Africa's digital finance infrastructure is converging fast — but it is converging around the wrong population baseline. Nigeria's Securities and Exchange Commission has admitted seven new firms, including Luno and Koinkoin, into its crypto regulatory sandbox, deepening managed oversight of digital assets at the precise moment Visa, M-PESA, and Onafriq are piloting stablecoin payments in the Democratic Republic of Congo Source: TechTrendsKE. That convergence signals something important: African regulators are no longer debating whether to accommodate crypto. They are racing to shape it. What neither Lagos nor Kinshasa has yet addressed is who those frameworks are designed to serve.

Busha's partnership with Women in DeFi, announced this week, names the problem directly Source: TheCable. Crypto and DeFi adoption across Africa skews male — in users, in founders, and in the capital flows that reward both. This is not an accident of culture; it is a consequence of infrastructure choices. Onboarding flows optimised for smartphone-first users in urban centres, liquidity pools that assume existing capital, and developer communities that self-replicate through existing networks all compound to exclude the demographic that represents the majority of Africa's adult population. Busha and Women in DeFi are attempting to correct at the demand side what the supply side built wrong.

The structural force here is competitive pressure, not philanthropy. As African crypto platforms expand from simple trading into lending — Busha is already among the startups offering crypto-backed loans — the quality of the user base becomes a growth variable, not just a demographic footnote Source: TechCabal. Women-led adoption unlocks different savings patterns, different borrowing behaviours, and different risk profiles than the young male trader cohort that built Africa's crypto user base in the first place. A platform that cracks gender inclusion is not just filling a gap — it is building a moat in an increasingly contested market.

The DRC stablecoin pilot sharpens this point geographically. The DRC has one of the continent's largest populations and one of its lowest formal financial inclusion rates, with women disproportionately excluded. If Visa, M-PESA, and Onafriq are building stablecoin rails into Congolese corridors, the question of whether women in Kinshasa or Lubumbashi can access those rails is not a secondary concern — it is a primary determinant of whether the pilot scales or stalls.

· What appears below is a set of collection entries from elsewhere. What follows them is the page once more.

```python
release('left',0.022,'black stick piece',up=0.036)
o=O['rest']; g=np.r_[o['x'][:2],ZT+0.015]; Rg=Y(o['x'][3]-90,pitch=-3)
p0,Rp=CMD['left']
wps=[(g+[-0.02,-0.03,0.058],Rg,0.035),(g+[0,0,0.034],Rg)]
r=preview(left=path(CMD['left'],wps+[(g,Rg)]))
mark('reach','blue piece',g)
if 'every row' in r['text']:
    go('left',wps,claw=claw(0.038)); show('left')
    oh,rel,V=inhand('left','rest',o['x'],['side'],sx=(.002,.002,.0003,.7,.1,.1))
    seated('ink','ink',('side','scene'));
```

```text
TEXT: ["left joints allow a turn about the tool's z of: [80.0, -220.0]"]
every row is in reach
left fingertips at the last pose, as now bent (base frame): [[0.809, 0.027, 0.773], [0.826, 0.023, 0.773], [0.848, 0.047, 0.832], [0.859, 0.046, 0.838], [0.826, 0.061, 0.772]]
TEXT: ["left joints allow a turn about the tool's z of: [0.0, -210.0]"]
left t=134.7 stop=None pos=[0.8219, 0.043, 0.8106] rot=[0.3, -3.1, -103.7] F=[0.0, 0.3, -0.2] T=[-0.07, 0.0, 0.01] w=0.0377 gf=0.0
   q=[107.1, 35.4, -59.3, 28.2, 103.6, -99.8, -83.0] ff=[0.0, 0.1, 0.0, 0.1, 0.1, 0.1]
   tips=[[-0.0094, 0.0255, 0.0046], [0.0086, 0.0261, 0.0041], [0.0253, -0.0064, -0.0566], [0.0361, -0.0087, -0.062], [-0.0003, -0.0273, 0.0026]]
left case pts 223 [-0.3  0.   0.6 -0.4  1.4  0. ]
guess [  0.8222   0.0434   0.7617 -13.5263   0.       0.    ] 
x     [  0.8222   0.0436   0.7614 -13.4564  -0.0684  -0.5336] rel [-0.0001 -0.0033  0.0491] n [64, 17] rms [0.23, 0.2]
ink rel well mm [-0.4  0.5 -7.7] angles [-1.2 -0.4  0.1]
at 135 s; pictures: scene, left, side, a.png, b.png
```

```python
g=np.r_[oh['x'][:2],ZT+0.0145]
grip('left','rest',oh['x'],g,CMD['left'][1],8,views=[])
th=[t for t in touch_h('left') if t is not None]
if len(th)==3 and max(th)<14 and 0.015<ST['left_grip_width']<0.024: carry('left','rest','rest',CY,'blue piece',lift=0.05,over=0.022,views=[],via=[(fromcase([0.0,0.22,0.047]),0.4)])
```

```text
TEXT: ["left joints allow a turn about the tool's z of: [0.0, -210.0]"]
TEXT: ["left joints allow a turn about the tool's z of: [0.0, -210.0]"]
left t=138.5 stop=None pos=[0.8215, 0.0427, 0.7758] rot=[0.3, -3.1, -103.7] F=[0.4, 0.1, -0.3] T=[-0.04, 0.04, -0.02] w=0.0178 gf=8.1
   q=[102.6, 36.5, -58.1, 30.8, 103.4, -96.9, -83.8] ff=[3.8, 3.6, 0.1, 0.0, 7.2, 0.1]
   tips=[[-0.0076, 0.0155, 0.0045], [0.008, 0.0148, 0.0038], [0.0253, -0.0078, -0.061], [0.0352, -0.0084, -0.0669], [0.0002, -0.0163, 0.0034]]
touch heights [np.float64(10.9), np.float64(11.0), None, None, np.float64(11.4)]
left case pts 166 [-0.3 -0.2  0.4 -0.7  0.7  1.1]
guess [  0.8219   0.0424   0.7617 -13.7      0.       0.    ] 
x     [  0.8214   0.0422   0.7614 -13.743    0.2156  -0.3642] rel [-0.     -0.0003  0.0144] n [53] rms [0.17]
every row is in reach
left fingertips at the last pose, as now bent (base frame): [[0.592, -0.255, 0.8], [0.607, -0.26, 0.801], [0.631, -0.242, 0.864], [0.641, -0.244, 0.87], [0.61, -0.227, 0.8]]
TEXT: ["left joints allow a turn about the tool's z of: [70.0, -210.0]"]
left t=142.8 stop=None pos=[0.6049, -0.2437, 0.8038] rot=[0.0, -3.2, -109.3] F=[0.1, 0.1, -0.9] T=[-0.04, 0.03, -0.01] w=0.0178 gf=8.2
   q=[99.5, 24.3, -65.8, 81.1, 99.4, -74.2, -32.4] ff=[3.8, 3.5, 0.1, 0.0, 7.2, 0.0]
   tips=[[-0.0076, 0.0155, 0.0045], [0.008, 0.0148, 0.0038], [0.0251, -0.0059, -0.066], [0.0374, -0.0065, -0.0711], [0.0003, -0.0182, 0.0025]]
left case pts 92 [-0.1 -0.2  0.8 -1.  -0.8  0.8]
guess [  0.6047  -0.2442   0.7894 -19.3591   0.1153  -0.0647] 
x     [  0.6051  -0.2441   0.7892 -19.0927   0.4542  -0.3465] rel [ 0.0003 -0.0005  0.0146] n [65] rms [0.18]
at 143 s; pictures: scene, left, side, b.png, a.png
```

Busha's initiative has direct relevance to that infrastructure question, even if the partnership's current geographic scope remains unspecified.

The sharpest unresolved tension in Africa's crypto build-out is fragmentation. Nigeria's SEC sandbox, the DRC's stablecoin pilot, and whatever regulatory posture Rwanda, Kenya, and Ghana each adopt independently create a patchwork that forces any startup with pan-African ambition — including women-focused ones — to navigate multiple compliance regimes simultaneously. There is no continental framework coordinating these moves. The African Continental Free Trade Area has not closed this gap. The result is that every promising gender-inclusion initiative must replicate its compliance work country by country, which systematically advantages well-capitalised incumbents and disadvantages the founders these initiatives are meant to create.

The question the Busha–Women in DeFi partnership raises — and does not yet answer — is whether it delivers products, infrastructure, or education that compound across jurisdictions, or whether it remains a single-market initiative. Does it create pathways for women-led ventures to enter Nigeria's expanded sandbox? Does it build on-ramps compatible with the stablecoin rails being tested in the DRC? Those specifics will determine whether this is a structural intervention or a well-intentioned programme.

African regulators building sandbox frameworks and stablecoin corridors should require gender-disaggregated adoption metrics as a baseline reporting obligation — not as a compliance checkbox, but because infrastructure that reaches only half the population at launch will take a decade to retrofit. The Busha partnership is doing demand-side work that supply-side regulators have not yet made mandatory. Until they do, Africa will keep building digital finance systems that are technically inclusive and structurally exclusive.